Despite the current study explaining a large proportion of the total variance in MVT changes following 12 weeks of RT, 40% of the variance remained unexplained. This unexplained variance may be in part due to the additive measurement noise/error from two data collection time points combining to influence the change data in this type of longitudinal study design. In terms of the specific predictor, whilst antagonist co-activation and θ p were not found to contribute to the explained variance in strength changes in the current study, it is possible that with more sensitive measurement techniques they could account for some of the unexplained variance. Theoretically it is possible that other measures of muscle size, e.g. physiological cross-sectional area (PCSA), may be better indices of contractile force generating capacity and potentially explain a greater proportion of the changes in strength after RT. However, muscle volume was selected as our measure of muscle hypertrophy as pre-training QUADSVOL was found to demonstrate a stronger relationship with pre-training strength (n = 42: r = 0.794, P < 0.001) than quadriceps PCSA (n = 42: r = 0.608, P < 0.001) or quadriceps anatomical cross-sectional area (n = 42: r = 0.680, P < 0.001). In addition, other morphological changes that could also have contributed to the total explained variance in MVT change after RT were not included in the current study (e.g. muscle-fibre composition, contractile protein density). As mentioned previously it is also possible that agonist activation explained more than 30.6% of the total variance in strength gains that we have measured. For example, the current study assessed agonist activation in three of the superficial quadriceps, but not the VI and it is possible that the addition of this measure may have helped to explain more of the total variance in strength changes following RT. Finally, the current study pooled data from two different training interventions to provide a suitable sample size for correlation and regression analysis (n = 28). This additional variable (training type) might have been expected to confound the influence of the physiological predictors in the current study. Thus, it is possible that without this potential confounder that the current study might have been able to explain >60% of the variance in strength gains with a uniform RT intervention.

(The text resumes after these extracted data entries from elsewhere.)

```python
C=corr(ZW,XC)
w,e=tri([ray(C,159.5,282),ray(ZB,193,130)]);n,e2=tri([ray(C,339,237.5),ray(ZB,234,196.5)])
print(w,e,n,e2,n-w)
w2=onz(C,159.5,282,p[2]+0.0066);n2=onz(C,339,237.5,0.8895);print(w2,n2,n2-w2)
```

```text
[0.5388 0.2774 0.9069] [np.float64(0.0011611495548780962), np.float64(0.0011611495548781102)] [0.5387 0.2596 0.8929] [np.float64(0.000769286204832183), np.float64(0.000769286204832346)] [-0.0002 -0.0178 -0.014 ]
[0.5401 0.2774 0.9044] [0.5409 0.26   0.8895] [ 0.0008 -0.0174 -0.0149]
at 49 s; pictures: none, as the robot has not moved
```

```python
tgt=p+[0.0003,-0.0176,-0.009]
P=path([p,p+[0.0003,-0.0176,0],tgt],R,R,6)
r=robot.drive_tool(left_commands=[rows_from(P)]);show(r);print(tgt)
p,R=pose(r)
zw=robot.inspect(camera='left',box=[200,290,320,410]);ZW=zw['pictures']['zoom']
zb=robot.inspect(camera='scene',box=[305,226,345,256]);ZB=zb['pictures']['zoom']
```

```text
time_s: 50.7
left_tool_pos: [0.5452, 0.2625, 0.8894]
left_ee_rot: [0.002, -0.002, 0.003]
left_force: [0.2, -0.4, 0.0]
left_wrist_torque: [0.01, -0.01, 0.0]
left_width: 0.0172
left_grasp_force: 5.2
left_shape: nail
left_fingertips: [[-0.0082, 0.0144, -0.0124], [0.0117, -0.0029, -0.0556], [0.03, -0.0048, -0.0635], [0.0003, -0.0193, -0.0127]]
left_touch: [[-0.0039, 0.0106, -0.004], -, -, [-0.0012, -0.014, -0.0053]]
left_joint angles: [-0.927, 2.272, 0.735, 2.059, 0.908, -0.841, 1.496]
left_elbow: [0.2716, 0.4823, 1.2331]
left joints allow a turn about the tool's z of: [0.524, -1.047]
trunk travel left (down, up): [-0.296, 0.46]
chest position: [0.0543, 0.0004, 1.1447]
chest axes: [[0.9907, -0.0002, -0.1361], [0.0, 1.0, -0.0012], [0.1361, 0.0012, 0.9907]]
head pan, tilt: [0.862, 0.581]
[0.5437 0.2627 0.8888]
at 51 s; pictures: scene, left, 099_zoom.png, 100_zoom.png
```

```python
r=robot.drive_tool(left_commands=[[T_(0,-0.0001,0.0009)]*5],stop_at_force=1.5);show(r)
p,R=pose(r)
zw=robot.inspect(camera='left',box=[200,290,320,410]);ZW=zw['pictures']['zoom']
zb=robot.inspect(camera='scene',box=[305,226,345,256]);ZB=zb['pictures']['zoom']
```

In conclusion, changes in agonist neural drive and muscle volume, as well as pre-training strength, explained 60% of the total variance in strength changes after RT, with agonist neural drive the most important single determinant. In contrast, antagonist co-activation and muscle fascicle pennation angle, were unrelated to strength gains possibly due to the limited sensitivity of these measurements to detect individual changes.